Тут надо еще заметить, что в нормальных, домашних условиях я никогда не вытряхиваю пепельницы в унитаз. Корень здесь в том, что окурки очень долго не тонут, сопротивляются судьбе со спартанским упорством, сражаются с унитазным водопадом насмерть: вертятся там, крутятся, вроде уже потонут, ан – нет! – опять всплывут. И я за такое жизнелюбие и упорство окурки уважаю. Они, на мой взгляд, как и римские гладиаторы, заслуживают пальца, поднятого вверх. Но и сам я не могу уступить окуркам последнего слова. И вот минут пять провел в туалете, дергая и дергая машинку, пока последний гладиатор не утоп.

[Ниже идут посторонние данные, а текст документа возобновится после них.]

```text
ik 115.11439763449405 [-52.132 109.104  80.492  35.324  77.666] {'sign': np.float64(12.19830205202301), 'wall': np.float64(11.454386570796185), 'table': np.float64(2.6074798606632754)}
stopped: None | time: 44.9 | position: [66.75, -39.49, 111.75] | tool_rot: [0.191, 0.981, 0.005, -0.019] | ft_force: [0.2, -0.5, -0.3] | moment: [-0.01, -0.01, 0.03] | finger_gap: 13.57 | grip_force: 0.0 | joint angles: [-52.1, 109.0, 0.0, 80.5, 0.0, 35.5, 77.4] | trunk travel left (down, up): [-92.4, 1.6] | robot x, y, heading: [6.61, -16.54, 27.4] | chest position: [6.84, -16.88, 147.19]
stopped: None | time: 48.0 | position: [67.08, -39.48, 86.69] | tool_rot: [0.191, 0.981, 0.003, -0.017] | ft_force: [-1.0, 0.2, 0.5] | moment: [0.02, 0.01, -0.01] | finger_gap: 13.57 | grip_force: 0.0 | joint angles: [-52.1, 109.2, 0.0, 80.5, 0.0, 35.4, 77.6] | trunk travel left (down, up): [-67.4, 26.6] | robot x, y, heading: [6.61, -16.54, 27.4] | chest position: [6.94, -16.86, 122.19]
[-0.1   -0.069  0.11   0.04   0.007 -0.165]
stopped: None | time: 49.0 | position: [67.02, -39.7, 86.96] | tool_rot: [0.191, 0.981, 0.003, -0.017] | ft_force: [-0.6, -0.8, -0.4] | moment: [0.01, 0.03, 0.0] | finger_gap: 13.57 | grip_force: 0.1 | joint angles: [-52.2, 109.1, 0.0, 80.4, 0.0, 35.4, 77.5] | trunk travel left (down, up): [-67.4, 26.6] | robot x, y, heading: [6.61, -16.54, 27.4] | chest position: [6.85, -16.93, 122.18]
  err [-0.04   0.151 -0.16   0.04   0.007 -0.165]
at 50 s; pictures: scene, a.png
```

В паузах, когда я ожидал очередного наполнения опорожненного бачка, в голову лезли мысли о бренности бытия, вечности мироздания и о том, что рано или поздно придется высказать Геннадию Дмитриевичу свое мнение о его произведениях. Ведь уходить из мастерской художника во сто крат затруднительнее, например, нежели из лаборатории ученого. У гения науки можешь достойно молчать от начала до конца, ибо и он, и все окружающие знают, что ты ничего ни в чем не понимаешь, а с художниками просто беда. Тут даже так получается, что чем хуже художник, тем тебе легче нагородить ему при уходе всякой чуши, – и он будет доволен, а с художественным гением полнейшая безысходность, когда топчешься уже в его передней и – ни единого слова не выдавить: нет слов – и баста!
Но если уж совсем честным быть, то размышлял я про все эти материи и топил пять минут несчастные окурки еще и потому, что было жутковато возвращаться через темную мастерскую-покойницкую. Все-таки скульптура довольно мертвое изобретение. И нервишки пошаливают. Однако и торчать до утра в туалете резона не было.
И когда, значит, последний окурок утоп, я развернулся на сто восемьдесят и лег на обратный курс. И лавировал сперва довольно удачно – пространственная память-то у меня штурманская. Как вдруг сквозь пыльные окна сверкнула луна, и передо мной возник из небытия и тьмы небольшого роста человек – длиннейший птичий нос, волосы, ниспадающие прямыми прядями на изможденные щеки: луна высветила Гоголя, мраморного, безо всякого пьедестала. И мертвые, черные провалы зрачков уперли в меня больной, черный взгляд.
Я чуть в обморок не свалился. Н-нда…
Шутил в своих писаниях при жизни Николай Васильевич много, но и какой-то одинокой запредельной жути в классике достаточно.
К тому же я с детства запомнил, что более всего он боялся быть похороненным живым, в летаргическом сне. И в завещании даже написал, чтобы не хоронили, пока "не укажутся явные признаки разложения тела". И еще, кажется, в завещании попросил не водружать на могилу тяжелого надгробия, дабы оно не давило на него тяжестью Каменного Гостя. Говорят, при вскрытии потом могилы обнаружили его в гробу перевернутым.